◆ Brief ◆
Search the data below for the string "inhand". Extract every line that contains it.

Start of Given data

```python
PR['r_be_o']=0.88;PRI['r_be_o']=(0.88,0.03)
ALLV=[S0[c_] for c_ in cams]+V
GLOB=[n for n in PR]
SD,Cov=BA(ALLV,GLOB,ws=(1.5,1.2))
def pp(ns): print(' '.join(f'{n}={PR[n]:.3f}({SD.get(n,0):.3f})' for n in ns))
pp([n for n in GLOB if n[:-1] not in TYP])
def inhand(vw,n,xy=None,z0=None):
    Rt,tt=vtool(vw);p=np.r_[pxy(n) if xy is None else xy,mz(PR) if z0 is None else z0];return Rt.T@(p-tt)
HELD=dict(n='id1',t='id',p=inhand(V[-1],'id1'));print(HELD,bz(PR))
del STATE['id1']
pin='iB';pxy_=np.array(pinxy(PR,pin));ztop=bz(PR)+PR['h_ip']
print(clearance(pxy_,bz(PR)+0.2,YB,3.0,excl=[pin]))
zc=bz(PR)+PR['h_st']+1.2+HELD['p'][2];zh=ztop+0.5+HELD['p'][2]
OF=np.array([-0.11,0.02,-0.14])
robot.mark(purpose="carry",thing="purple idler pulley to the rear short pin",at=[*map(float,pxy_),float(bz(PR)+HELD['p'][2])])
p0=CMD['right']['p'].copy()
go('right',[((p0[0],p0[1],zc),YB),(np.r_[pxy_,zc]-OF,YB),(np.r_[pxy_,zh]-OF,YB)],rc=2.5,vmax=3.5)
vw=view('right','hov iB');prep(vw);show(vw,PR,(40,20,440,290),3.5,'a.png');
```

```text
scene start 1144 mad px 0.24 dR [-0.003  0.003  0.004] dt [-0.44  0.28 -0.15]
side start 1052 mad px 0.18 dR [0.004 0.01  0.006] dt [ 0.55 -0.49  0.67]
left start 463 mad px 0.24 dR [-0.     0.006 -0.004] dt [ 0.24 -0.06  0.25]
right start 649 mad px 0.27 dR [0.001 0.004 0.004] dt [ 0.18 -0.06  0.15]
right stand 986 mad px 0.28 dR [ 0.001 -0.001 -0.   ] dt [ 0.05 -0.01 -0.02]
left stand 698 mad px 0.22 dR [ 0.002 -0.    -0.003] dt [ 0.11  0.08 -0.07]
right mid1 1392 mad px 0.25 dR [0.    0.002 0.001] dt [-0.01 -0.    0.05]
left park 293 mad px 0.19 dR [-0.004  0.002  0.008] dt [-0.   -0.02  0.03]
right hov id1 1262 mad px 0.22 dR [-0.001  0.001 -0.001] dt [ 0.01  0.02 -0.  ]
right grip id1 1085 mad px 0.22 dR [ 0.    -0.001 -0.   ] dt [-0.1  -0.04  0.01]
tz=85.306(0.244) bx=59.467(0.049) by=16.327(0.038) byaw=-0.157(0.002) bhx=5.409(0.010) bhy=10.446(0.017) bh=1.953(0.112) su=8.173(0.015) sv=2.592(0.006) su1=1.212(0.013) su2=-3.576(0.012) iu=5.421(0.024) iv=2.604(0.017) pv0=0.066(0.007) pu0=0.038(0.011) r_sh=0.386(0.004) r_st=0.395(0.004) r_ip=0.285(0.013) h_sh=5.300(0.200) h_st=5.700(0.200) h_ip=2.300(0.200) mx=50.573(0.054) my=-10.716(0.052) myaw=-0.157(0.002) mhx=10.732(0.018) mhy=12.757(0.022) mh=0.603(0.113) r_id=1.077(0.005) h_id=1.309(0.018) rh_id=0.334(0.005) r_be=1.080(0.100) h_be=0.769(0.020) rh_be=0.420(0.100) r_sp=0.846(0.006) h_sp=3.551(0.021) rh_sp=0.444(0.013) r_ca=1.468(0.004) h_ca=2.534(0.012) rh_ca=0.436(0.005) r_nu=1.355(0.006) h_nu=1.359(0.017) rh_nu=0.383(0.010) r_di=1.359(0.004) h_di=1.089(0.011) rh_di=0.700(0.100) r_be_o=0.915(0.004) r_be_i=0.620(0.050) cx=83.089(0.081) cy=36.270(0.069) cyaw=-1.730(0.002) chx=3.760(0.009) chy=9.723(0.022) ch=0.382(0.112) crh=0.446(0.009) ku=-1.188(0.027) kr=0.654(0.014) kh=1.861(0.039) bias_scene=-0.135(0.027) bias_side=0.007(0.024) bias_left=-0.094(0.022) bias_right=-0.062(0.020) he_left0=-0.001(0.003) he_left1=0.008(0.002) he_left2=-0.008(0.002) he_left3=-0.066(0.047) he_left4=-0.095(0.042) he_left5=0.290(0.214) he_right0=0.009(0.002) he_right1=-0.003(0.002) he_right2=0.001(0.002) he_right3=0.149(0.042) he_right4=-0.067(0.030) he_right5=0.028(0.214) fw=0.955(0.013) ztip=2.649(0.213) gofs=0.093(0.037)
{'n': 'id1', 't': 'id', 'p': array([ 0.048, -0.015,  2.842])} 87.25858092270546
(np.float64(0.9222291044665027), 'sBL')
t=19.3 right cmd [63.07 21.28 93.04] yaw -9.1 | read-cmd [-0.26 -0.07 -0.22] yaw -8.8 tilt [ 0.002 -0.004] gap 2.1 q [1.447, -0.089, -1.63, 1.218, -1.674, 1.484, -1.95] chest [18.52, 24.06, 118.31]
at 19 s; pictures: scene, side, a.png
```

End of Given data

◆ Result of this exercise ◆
def inhand(vw,n,xy=None,z0=None):
HELD=dict(n='id1',t='id',p=inhand(V[-1],'id1'));print(HELD,bz(PR))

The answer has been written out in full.